A large number of motor vehicles that have been written off by many motor insurance companies are now slowly finding their way back again onto the second hand marketplace each year – and it’s all totally legitimate.
Write-offs that reappear again in this manner are classified as Category D vehicles under a voluntary rule of exercise authorized by a variety of organizations, which includes motor insurance corporations, salvage and repair companies and also the police force. The arrangement places accident-damaged vehicles into certainly one of four groups. Category D is which are more lightly damaged vehicles, or those that had been stolen and recovered as soon as the owner ended up being compensated by the insurance company.
The recognized description of the Category D vehicle is certainly one which has sustained car accident damage that is going to be less expensive to repair than it’s worth. But why would some insurance company write off a totally fixable vehicle?
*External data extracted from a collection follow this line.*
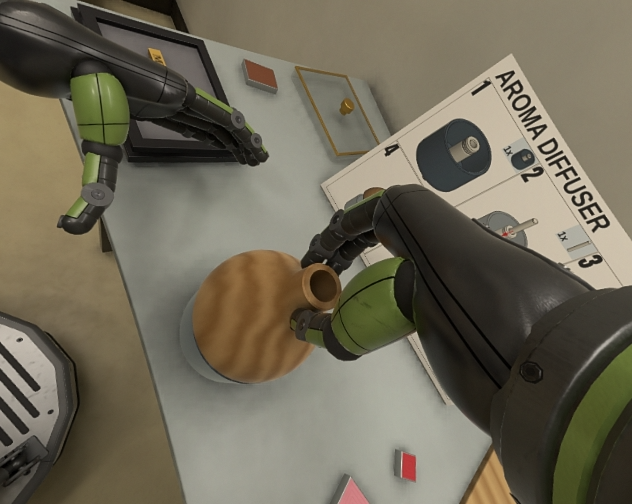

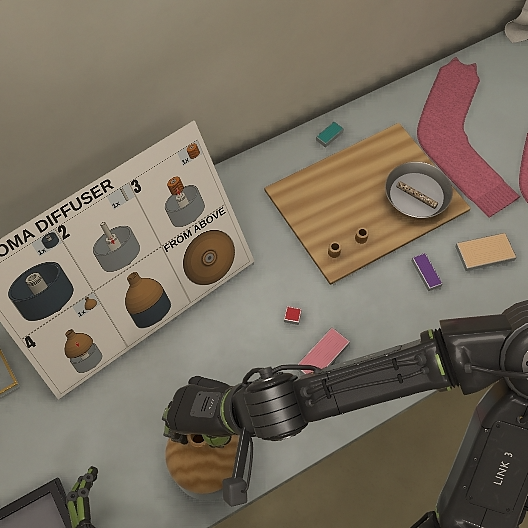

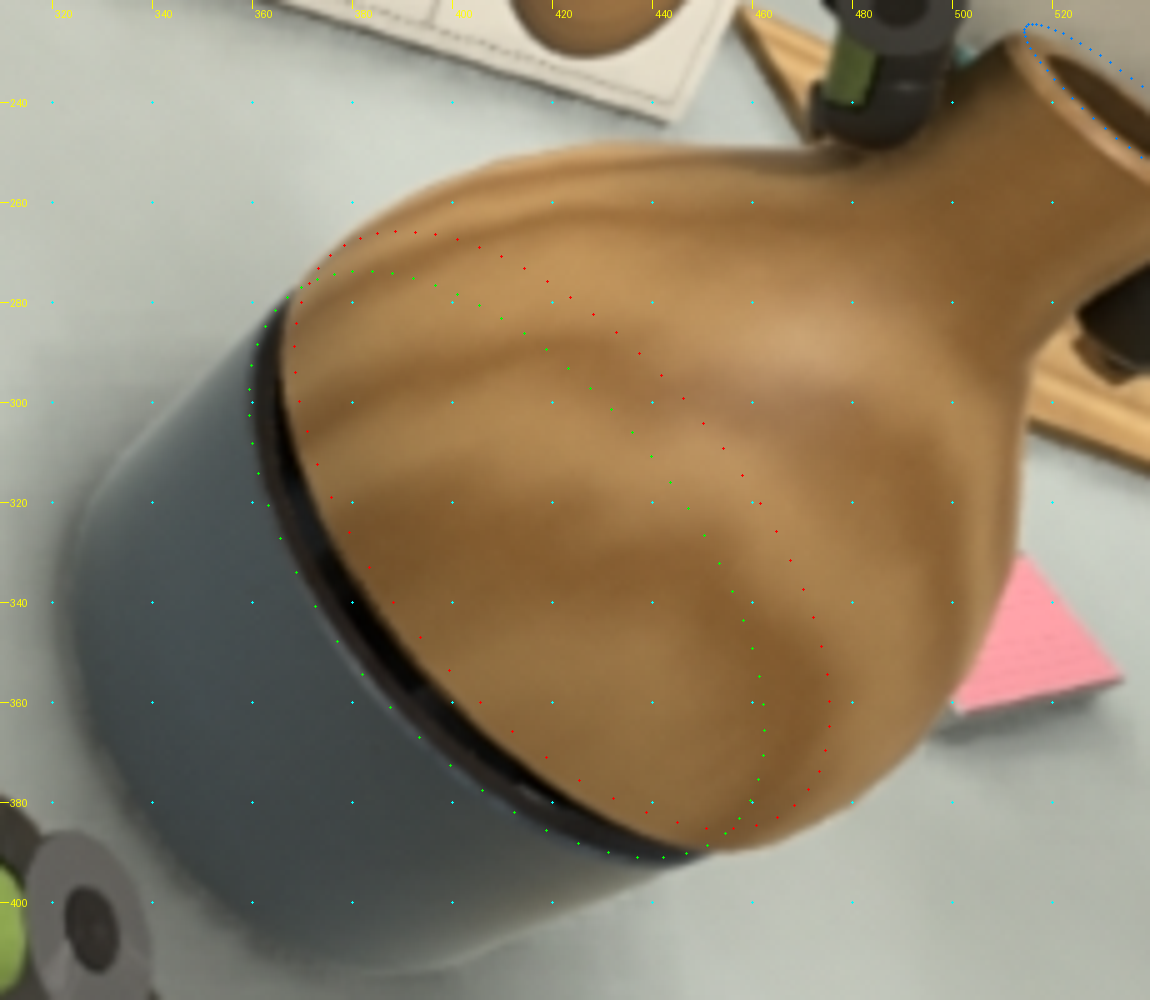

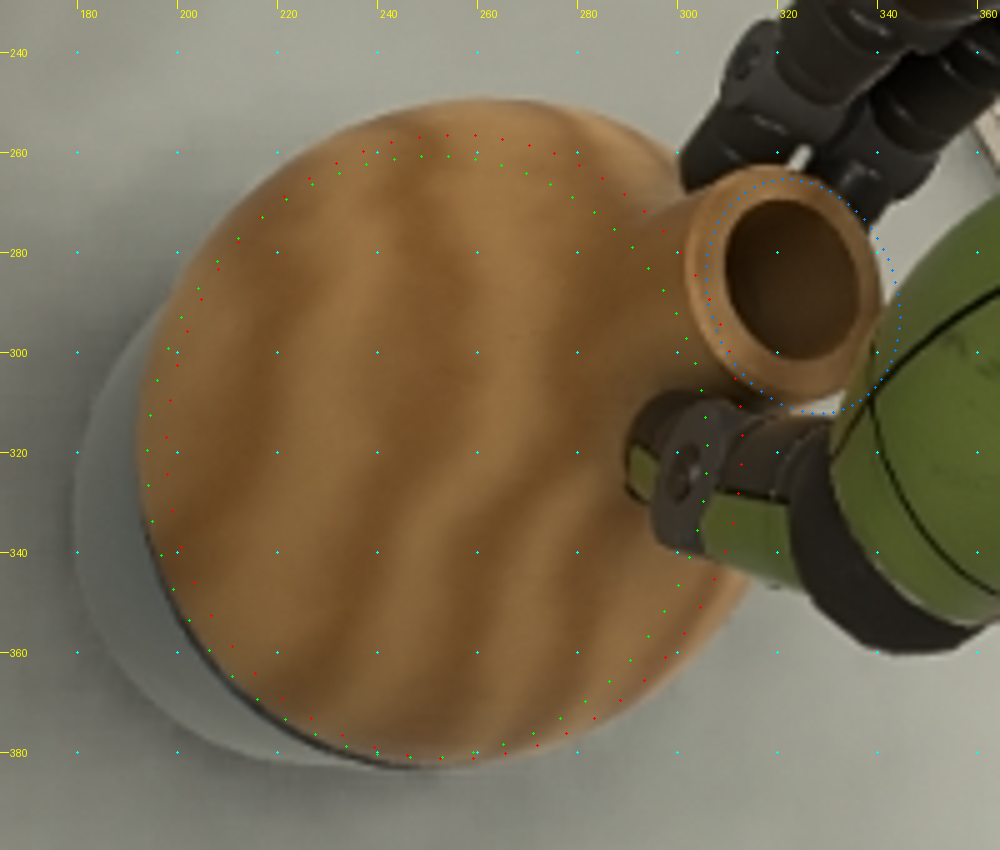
Surprisingly, according to motor industry specialists, the motor insurance organization can reduce its loss by doing this.
In the event the airbags have gone off, changing them can certainly put £2,000 on the repair costs, and options for example seat-belt tensioners or vehicle parking sensors increases it even more. With insurance companies in a position to claim as much as 65 per cent of your vehicle’s value from salvage firms, they are frequently in pocket by writing the vehicle off and making it possible for a completely independent garage with lower expenses to repair it.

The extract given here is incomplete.